Todo el Suroeste de Francia fue ocupado por los francos. La presión de los francos sobre el reino de Tolouse hace que, a caballo entre finales del siglo V y principios del VI, masas de campesinos visigodos emigren hacia la Penísula Ibérica. Estos campesinos se establecen en pequeñas aldeas. Parece ser que se asentaron preferentemente en lo que es la actual provincia de Segovia (los abundantes yacimientos arqueológicos así lo atestiguan). Desde aquí se extenderían, a medida que fueran llegando más contingentes visigodos, hacia Burgos, Soria, Guadalajara, Madrid, Toledo, Valladolid y Palencia.

El estado visigodo hubiera desaparecido de no ser por la ayuda que prestó Teodorico, rey de los ostrogodos (que ocupaban en ese momento la Península Italiana) a sus parientes visigodos. Hay que recordar que ambos pueblos son de la misma etnia; además, Alarico II estaba casado con una hija de Teodorico y tenía un hijo llamado Amalarico (nieto de Teodorico). El ostrogodo sostuvo las posesiones visigodas en la Provenza francesa (Perpiñán, Arlés, Carcasona) gracias a un ejército que destacó en la zona.

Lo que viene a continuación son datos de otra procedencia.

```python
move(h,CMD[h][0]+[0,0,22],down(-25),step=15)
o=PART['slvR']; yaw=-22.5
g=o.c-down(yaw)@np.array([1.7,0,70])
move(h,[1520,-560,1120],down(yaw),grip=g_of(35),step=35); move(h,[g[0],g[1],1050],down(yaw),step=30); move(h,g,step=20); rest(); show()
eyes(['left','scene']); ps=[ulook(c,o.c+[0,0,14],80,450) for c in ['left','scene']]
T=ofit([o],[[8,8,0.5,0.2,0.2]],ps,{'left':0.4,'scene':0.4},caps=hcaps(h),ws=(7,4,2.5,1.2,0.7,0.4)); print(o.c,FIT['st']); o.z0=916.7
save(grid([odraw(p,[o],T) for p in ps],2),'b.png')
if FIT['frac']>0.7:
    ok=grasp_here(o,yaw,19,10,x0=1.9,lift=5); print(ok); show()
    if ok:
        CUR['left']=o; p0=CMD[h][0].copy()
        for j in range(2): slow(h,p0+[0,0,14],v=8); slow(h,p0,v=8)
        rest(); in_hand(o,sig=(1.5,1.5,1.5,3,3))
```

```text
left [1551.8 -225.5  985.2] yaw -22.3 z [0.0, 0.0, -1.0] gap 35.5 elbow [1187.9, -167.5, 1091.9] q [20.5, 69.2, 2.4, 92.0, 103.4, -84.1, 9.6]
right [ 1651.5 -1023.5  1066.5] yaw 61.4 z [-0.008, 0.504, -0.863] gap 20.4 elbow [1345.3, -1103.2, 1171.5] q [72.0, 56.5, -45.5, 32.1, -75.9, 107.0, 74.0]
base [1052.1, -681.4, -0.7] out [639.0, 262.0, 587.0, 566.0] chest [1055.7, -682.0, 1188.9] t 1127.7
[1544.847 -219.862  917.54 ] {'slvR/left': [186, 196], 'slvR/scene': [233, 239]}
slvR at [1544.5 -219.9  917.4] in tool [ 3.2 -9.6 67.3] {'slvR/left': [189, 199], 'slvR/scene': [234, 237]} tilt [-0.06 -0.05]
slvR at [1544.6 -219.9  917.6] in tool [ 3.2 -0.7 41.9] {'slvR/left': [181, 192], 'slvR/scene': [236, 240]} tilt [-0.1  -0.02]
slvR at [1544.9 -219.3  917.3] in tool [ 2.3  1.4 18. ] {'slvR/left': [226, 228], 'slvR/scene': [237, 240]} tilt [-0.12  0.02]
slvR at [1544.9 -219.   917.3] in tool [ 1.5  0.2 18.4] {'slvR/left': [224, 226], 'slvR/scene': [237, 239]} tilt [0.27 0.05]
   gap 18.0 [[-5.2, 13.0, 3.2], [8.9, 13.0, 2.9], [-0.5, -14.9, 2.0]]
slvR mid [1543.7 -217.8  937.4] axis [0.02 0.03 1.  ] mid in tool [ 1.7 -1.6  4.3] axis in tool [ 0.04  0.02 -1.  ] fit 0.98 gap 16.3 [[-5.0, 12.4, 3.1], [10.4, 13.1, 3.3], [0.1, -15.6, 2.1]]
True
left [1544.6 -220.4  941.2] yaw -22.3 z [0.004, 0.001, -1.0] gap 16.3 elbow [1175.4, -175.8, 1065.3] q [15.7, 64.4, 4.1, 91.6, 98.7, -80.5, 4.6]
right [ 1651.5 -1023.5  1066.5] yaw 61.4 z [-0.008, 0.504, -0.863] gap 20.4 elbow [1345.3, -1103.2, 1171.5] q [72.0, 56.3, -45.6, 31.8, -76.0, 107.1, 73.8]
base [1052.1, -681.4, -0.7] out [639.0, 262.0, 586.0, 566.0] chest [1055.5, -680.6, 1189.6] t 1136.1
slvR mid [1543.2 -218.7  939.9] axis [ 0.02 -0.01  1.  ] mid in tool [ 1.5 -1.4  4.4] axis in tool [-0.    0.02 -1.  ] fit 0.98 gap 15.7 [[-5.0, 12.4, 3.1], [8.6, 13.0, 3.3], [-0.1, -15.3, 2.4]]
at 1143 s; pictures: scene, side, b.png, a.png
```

Teodorico ejerció de hecho como rey del estado visigodo, compartiendo el cargo con el de rey de los ostrogodos italianos. Los clanes nobiliarios visigodos estaban tan desarticulados que no hubo nadie que se opusiera a la toma de poder por Teodorico. El rey gobernaba desde Rávena (capital ostrogoda) y nombró un gobernador para Hispania ostrogodo: Teudis. Muchos miembros de la nobleza ostrogoda ocuparon puestos relevantes en el ejército y administración del reino visigodo. Muchos de ellos casaron con mujeres de la nobleza visigoda, intentando crear lazos de sangre más íntimos entre ambos pueblos.


 


 

Y mientras ... ¿qué pasaba en Maderuelo

Ya hemos comentado que Maderuelo debía estar ocupado por un bosque  que lo separaba del valle del Duero.  El único paso accesible sería remontando el Riaza o cruzando la Serrezuela de Sepúlveda por el Miliario, entre Roa y Aranda.  Es posible que se produjeran correrías de los vándalos hasdingos, que asolaron el valle del Duero a principios del siglo V o por los suevos, que llegaron a ocupar Segovia, años más tarde. 

Lo que es seguro es que sería refugio de gente montaraz, obligada a vivir en semiclandestinidad por las nula protección y seguridad de la época.